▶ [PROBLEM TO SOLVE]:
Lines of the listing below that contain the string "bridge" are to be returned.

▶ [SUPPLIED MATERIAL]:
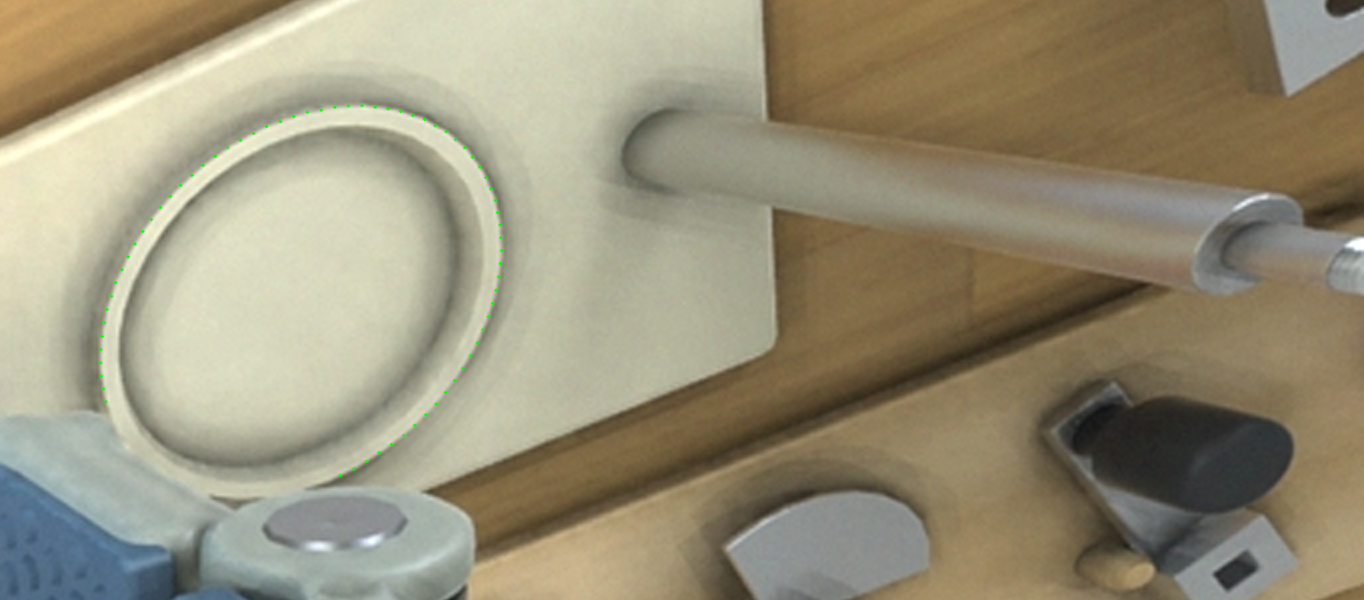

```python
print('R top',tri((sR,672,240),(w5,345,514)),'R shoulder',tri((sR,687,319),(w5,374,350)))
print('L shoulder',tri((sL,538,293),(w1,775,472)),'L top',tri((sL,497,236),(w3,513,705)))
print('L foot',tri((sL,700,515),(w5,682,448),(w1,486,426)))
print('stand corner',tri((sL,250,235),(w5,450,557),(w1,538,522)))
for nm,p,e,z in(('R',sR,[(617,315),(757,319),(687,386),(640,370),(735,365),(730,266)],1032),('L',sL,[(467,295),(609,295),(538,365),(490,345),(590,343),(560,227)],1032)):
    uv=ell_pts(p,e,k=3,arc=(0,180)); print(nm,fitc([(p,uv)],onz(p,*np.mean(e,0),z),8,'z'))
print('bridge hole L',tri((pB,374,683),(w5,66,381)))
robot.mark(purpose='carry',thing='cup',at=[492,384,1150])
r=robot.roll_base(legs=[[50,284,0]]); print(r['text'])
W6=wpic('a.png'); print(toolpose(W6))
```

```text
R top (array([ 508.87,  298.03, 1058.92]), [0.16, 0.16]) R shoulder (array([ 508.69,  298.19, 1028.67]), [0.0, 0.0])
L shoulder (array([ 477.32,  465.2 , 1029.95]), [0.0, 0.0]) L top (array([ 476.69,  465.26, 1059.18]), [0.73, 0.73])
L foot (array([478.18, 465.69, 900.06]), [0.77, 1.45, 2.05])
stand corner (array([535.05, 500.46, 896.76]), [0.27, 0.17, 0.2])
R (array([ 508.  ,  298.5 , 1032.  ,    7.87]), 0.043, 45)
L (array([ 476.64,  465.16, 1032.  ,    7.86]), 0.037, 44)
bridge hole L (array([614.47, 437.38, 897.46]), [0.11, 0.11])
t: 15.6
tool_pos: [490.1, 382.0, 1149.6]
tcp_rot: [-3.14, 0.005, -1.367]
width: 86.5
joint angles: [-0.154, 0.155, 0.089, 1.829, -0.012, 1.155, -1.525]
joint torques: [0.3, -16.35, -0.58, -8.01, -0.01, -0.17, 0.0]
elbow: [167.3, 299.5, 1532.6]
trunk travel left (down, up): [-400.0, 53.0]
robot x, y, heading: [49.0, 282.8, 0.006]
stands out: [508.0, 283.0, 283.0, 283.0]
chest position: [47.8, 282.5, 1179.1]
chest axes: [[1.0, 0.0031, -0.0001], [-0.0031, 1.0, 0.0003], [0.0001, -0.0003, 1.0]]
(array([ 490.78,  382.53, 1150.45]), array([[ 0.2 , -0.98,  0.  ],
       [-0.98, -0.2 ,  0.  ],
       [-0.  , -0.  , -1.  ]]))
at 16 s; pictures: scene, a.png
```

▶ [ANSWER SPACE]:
print('bridge hole L',tri((pB,374,683),(w5,66,381)))
bridge hole L (array([614.47, 437.38, 897.46]), [0.11, 0.11])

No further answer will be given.